Что-то творилось с нами неладное.

— Не заночевать ли на постоялом? — заговорил струсивший извозчик. — Куда еще ехать? Нас прямо-таки леший водит. В Дубравку ни за что нам не попасть! Уж это верно!

Но я не согласился. Не верить же в лешего! Да и сестра запротестовала.

Мы в третий раз тронулись вперед от постоялого двора, и вдруг до нашего слуха долетели сперва неясные, а потом все более и более отчетливые звуки бубенцов. Вскоре мы нагнали бежавшую легкой рысцой тройку, запряженную, судя по звуку колес и всего хода, в тарантас; подъехав ближе, мы разглядели даже, как нам казалось, кузов экипажа…

На том месте, где должен был находиться поворот на Дубравку и где мы только что исходили вдоль и поперек все шоссе, шедшая впереди нас тройка, за движением которой мы следили по гудению бубенцов и шуму колес, повернула на всем ходу направо, и мы тотчас же различили топот лошадей и гул колес по мосту, а затем шлепанье лошадей по мягкой грязи.

Извозчик наш даже перекрестился.

— Ваше благородие! Ведь вот он сверток-то! Где ж он прежде был?
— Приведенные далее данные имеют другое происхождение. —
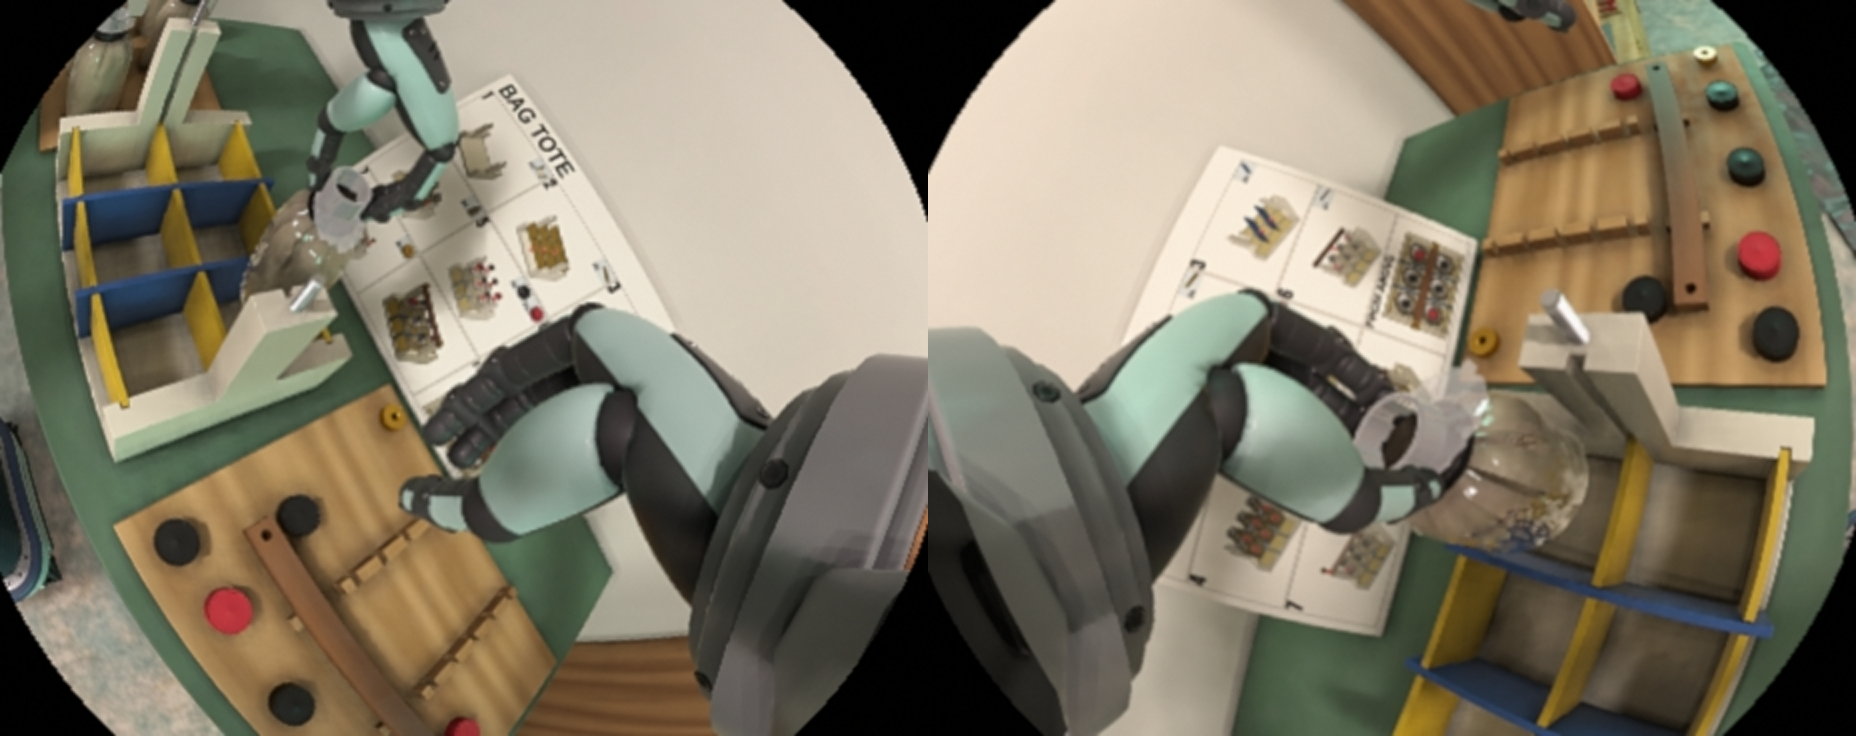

Барин, а тройка-то не наша, господская! Чудеса! И тоже к Хижиным едет!

Следуя вплотную за тарантасом, мы въехали на мостик, у которого на этот раз заметили-таки версту, и зашлепали по размякшей грунтовой дороге, не отставая от тройки. Подъезжая к воротам усадьбы, я велел извозчику немного задержать лошадей, чтобы дать время въезжавшим в этот момент во двор путникам выйти из экипажа.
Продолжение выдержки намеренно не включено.